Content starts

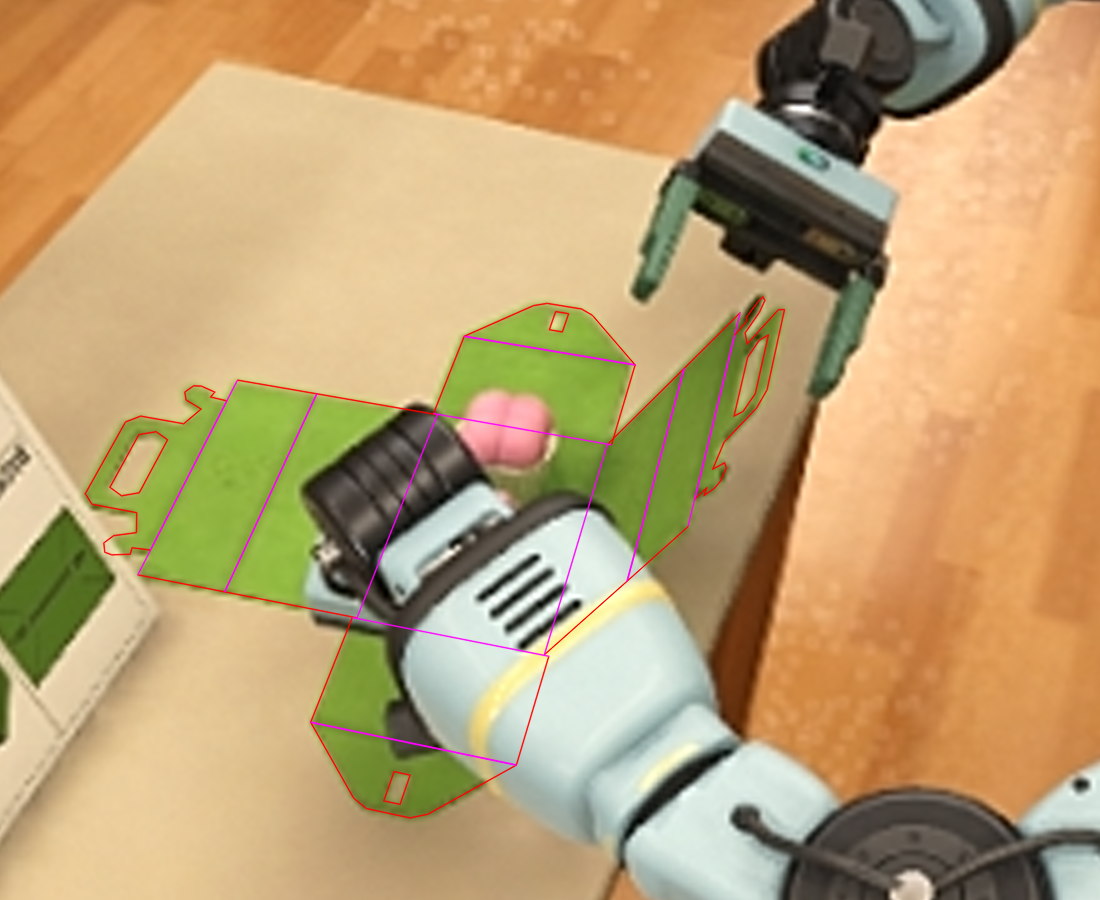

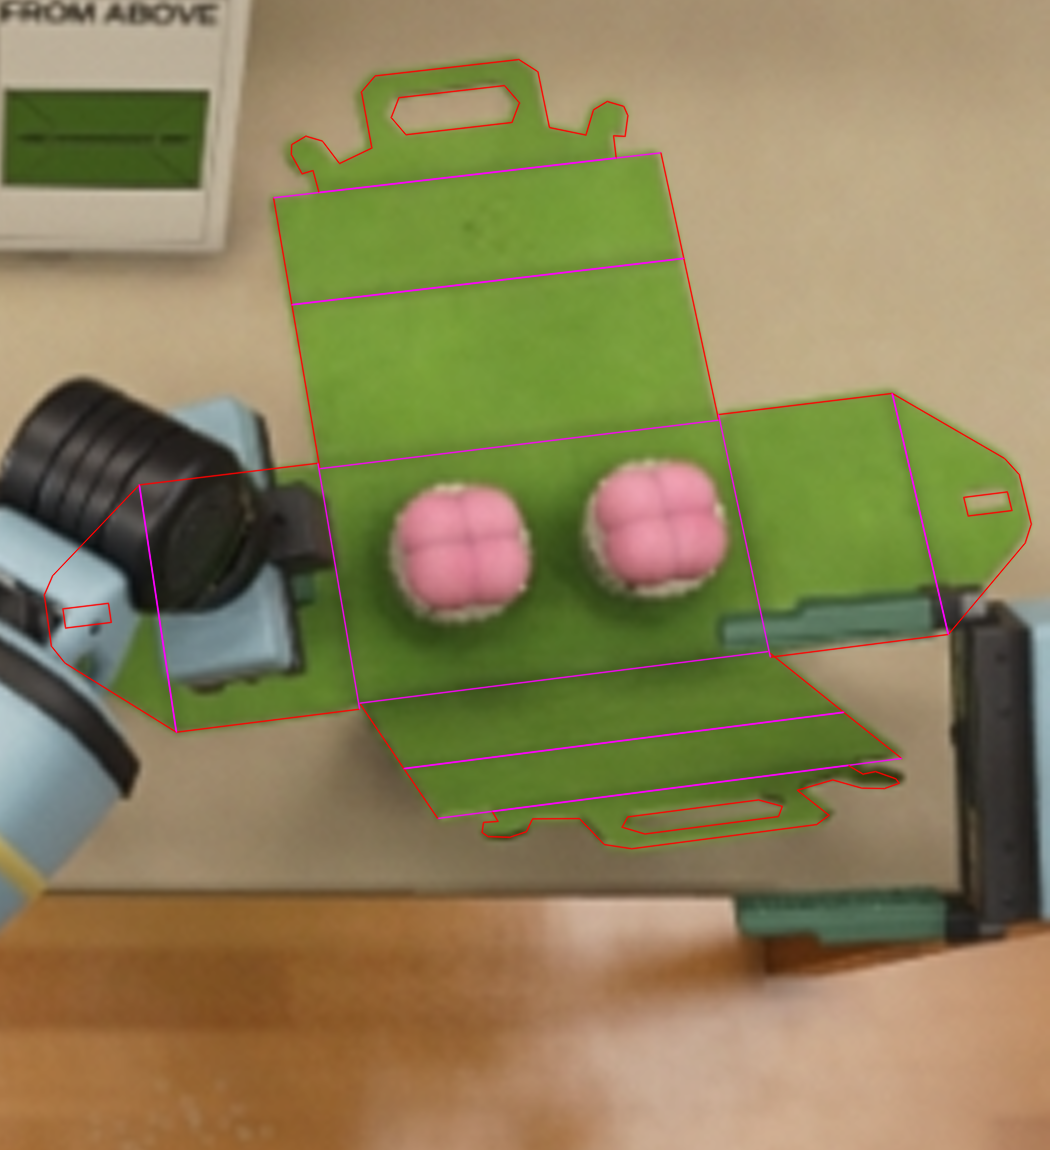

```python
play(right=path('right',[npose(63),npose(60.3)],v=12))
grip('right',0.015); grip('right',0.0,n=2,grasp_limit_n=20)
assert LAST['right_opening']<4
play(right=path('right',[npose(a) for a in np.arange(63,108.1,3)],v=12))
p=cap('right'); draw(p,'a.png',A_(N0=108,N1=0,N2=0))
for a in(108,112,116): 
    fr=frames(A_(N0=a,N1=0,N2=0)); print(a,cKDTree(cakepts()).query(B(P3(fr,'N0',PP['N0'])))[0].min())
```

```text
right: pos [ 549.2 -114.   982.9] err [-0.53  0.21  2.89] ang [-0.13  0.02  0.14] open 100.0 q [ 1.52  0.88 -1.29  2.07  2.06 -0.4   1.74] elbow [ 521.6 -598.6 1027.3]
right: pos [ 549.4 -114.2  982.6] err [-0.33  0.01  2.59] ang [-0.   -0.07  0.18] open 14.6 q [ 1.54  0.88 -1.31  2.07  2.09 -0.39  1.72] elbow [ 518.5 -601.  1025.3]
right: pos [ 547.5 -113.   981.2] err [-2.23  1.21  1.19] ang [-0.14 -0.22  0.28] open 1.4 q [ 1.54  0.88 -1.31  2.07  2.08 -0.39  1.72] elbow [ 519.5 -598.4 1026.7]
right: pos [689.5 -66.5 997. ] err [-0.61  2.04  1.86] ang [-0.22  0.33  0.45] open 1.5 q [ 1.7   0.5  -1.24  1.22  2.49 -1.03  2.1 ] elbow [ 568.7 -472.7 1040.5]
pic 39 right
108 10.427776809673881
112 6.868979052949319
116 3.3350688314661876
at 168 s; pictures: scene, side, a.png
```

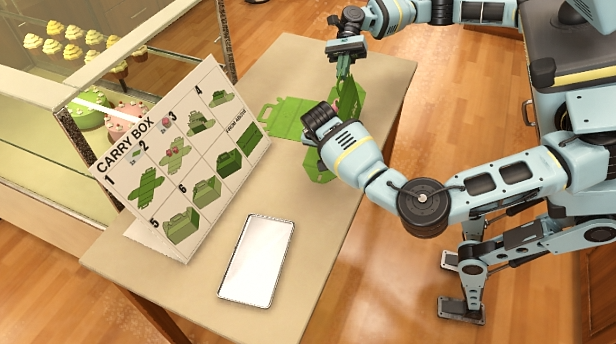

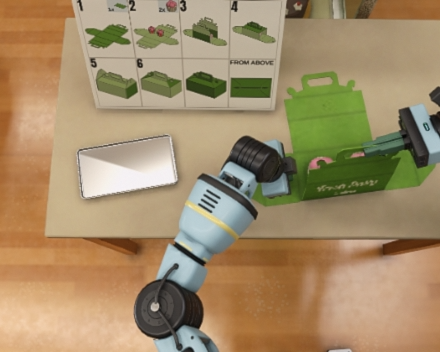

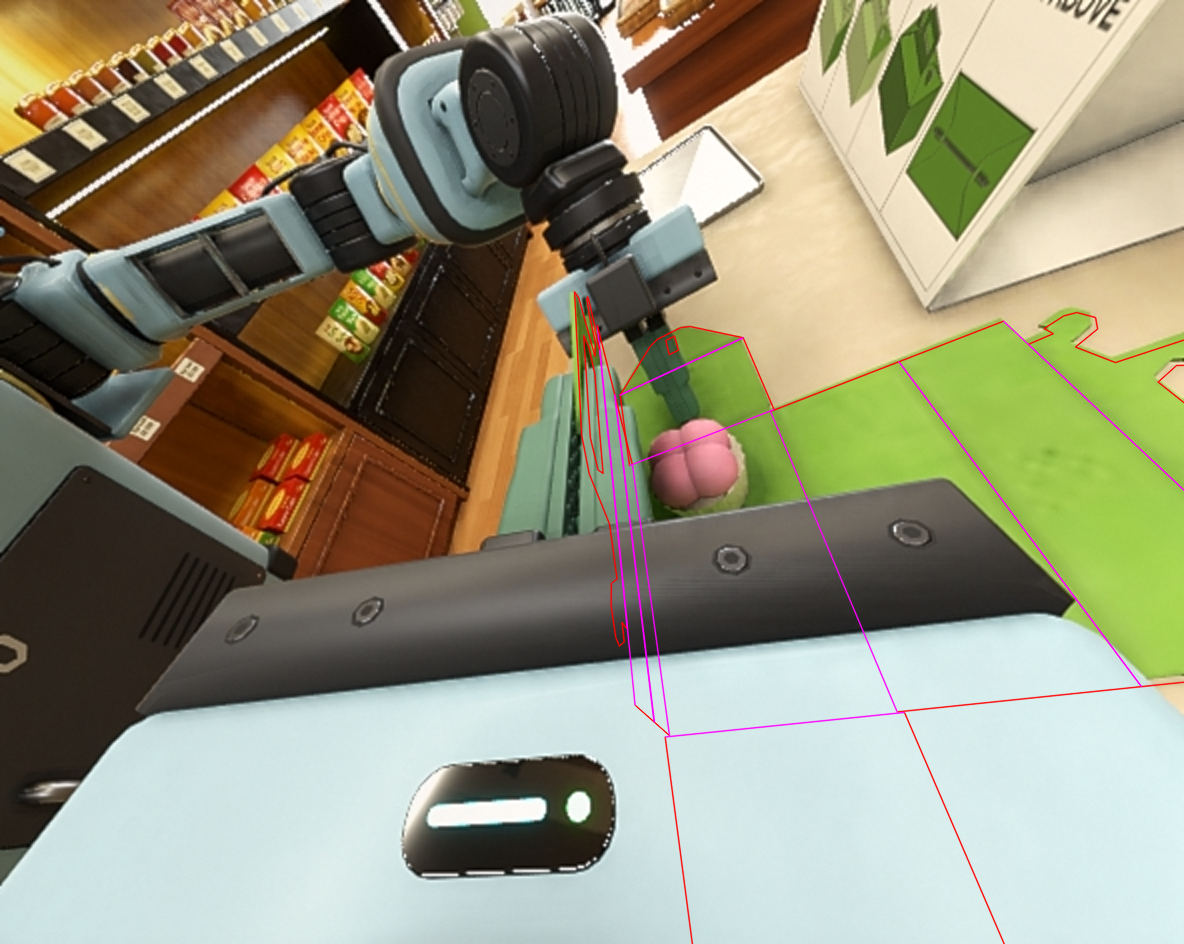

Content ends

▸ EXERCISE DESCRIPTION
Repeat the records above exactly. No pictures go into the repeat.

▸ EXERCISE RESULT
```python
play(right=path('right',[npose(63),npose(60.3)],v=12))
grip('right',0.015); grip('right',0.0,n=2,grasp_limit_n=20)
assert LAST['right_opening']<4
play(right=path('right',[npose(a) for a in np.arange(63,108.1,3)],v=12))
p=cap('right'); draw(p,'a.png',A_(N0=108,N1=0,N2=0))
for a in(108,112,116): 
    fr=frames(A_(N0=a,N1=0,N2=0)); print(a,cKDTree(cakepts()).query(B(P3(fr,'N0',PP['N0'])))[0].min())
```

```text
right: pos [ 549.2 -114.   982.9] err [-0.53  0.21  2.89] ang [-0.13  0.02  0.14] open 100.0 q [ 1.52  0.88 -1.29  2.07  2.06 -0.4   1.74] elbow [ 521.6 -598.6 1027.3]
right: pos [ 549.4 -114.2  982.6] err [-0.33  0.01  2.59] ang [-0.   -0.07  0.18] open 14.6 q [ 1.54  0.88 -1.31  2.07  2.09 -0.39  1.72] elbow [ 518.5 -601.  1025.3]
right: pos [ 547.5 -113.   981.2] err [-2.23  1.21  1.19] ang [-0.14 -0.22  0.28] open 1.4 q [ 1.54  0.88 -1.31  2.07  2.08 -0.39  1.72] elbow [ 519.5 -598.4 1026.7]
right: pos [689.5 -66.5 997. ] err [-0.61  2.04  1.86] ang [-0.22  0.33  0.45] open 1.5 q [ 1.7   0.5  -1.24  1.22  2.49 -1.03  2.1 ] elbow [ 568.7 -472.7 1040.5]
pic 39 right
108 10.427776809673881
112 6.868979052949319
116 3.3350688314661876
at 168 s; pictures: scene, side, a.png
```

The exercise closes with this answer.